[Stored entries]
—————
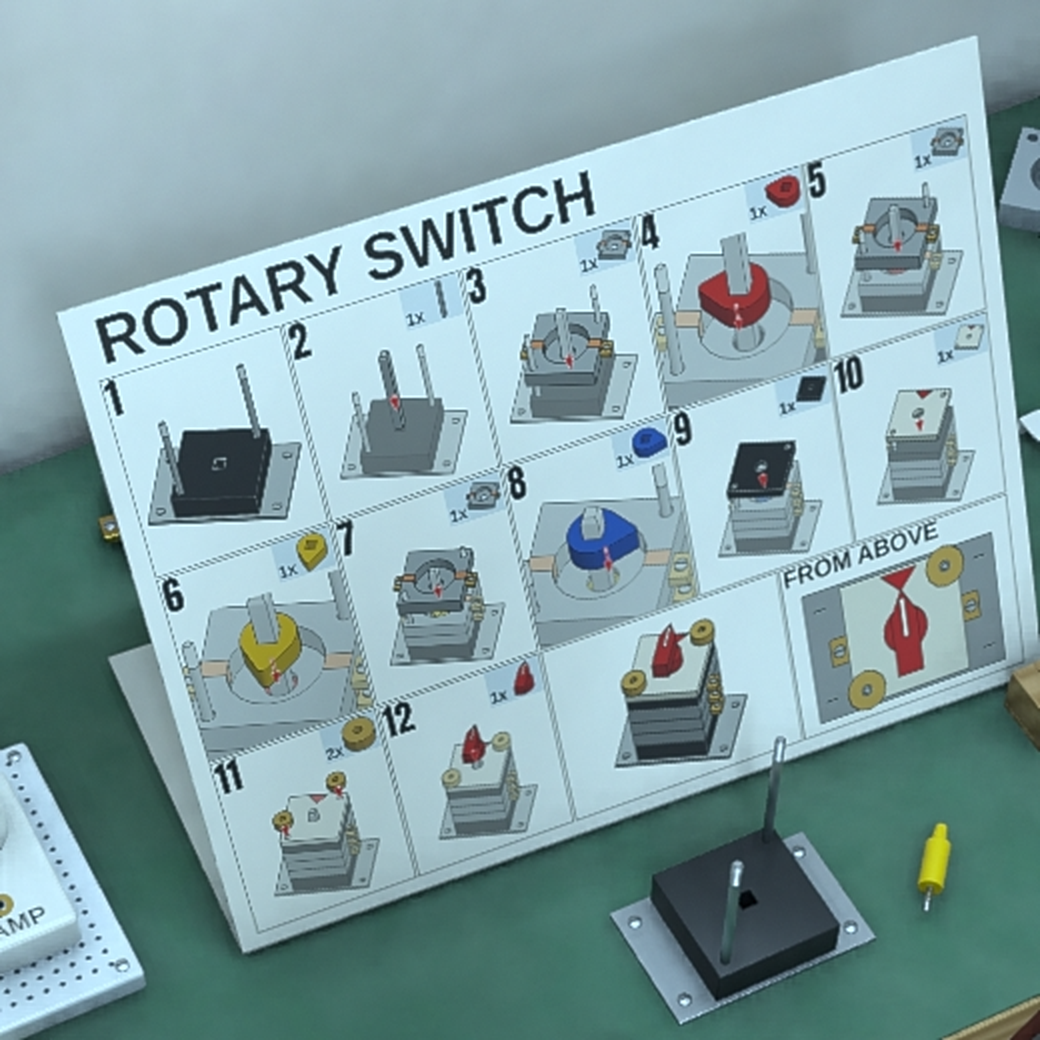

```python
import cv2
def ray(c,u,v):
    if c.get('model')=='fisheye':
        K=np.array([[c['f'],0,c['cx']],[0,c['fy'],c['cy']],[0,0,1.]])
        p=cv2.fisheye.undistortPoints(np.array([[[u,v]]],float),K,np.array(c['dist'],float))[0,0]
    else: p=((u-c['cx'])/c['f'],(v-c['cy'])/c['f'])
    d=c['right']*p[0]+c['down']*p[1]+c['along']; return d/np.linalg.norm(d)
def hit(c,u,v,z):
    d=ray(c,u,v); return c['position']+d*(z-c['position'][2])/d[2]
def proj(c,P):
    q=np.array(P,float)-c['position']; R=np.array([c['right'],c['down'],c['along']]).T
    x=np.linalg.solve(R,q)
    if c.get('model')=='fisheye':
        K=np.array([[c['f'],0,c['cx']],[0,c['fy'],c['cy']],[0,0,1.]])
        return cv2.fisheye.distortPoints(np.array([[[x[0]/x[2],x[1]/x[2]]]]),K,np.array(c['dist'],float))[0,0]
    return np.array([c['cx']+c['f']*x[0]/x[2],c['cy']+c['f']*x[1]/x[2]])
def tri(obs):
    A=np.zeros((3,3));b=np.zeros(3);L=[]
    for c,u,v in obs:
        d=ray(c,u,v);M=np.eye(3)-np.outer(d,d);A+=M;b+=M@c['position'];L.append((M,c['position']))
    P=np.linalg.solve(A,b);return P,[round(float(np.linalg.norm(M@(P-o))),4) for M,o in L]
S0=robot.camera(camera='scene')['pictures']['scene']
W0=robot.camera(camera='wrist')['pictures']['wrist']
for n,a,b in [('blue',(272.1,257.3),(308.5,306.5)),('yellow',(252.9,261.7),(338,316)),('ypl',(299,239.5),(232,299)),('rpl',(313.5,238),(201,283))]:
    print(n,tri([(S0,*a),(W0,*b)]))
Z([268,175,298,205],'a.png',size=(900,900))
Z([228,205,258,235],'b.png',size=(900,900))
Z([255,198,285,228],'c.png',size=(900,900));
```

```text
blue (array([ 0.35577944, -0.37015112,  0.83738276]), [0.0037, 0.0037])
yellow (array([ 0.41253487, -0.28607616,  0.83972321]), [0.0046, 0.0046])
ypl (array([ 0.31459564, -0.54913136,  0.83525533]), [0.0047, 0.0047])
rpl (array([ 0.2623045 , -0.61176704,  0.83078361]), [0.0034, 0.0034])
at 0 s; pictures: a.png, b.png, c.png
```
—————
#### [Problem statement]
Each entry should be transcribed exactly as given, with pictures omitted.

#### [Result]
```python
import cv2
def ray(c,u,v):
    if c.get('model')=='fisheye':
        K=np.array([[c['f'],0,c['cx']],[0,c['fy'],c['cy']],[0,0,1.]])
        p=cv2.fisheye.undistortPoints(np.array([[[u,v]]],float),K,np.array(c['dist'],float))[0,0]
    else: p=((u-c['cx'])/c['f'],(v-c['cy'])/c['f'])
    d=c['right']*p[0]+c['down']*p[1]+c['along']; return d/np.linalg.norm(d)
def hit(c,u,v,z):
    d=ray(c,u,v); return c['position']+d*(z-c['position'][2])/d[2]
def proj(c,P):
    q=np.array(P,float)-c['position']; R=np.array([c['right'],c['down'],c['along']]).T
    x=np.linalg.solve(R,q)
    if c.get('model')=='fisheye':
        K=np.array([[c['f'],0,c['cx']],[0,c['fy'],c['cy']],[0,0,1.]])
        return cv2.fisheye.distortPoints(np.array([[[x[0]/x[2],x[1]/x[2]]]]),K,np.array(c['dist'],float))[0,0]
    return np.array([c['cx']+c['f']*x[0]/x[2],c['cy']+c['f']*x[1]/x[2]])
def tri(obs):
    A=np.zeros((3,3));b=np.zeros(3);L=[]
    for c,u,v in obs:
        d=ray(c,u,v);M=np.eye(3)-np.outer(d,d);A+=M;b+=M@c['position'];L.append((M,c['position']))
    P=np.linalg.solve(A,b);return P,[round(float(np.linalg.norm(M@(P-o))),4) for M,o in L]
S0=robot.camera(camera='scene')['pictures']['scene']
W0=robot.camera(camera='wrist')['pictures']['wrist']
for n,a,b in [('blue',(272.1,257.3),(308.5,306.5)),('yellow',(252.9,261.7),(338,316)),('ypl',(299,239.5),(232,299)),('rpl',(313.5,238),(201,283))]:
    print(n,tri([(S0,*a),(W0,*b)]))
Z([268,175,298,205],'a.png',size=(900,900))
Z([228,205,258,235],'b.png',size=(900,900))
Z([255,198,285,228],'c.png',size=(900,900));
```

```text
blue (array([ 0.35577944, -0.37015112,  0.83738276]), [0.0037, 0.0037])
yellow (array([ 0.41253487, -0.28607616,  0.83972321]), [0.0046, 0.0046])
ypl (array([ 0.31459564, -0.54913136,  0.83525533]), [0.0047, 0.0047])
rpl (array([ 0.2623045 , -0.61176704,  0.83078361]), [0.0034, 0.0034])
at 0 s; pictures: a.png, b.png, c.png
```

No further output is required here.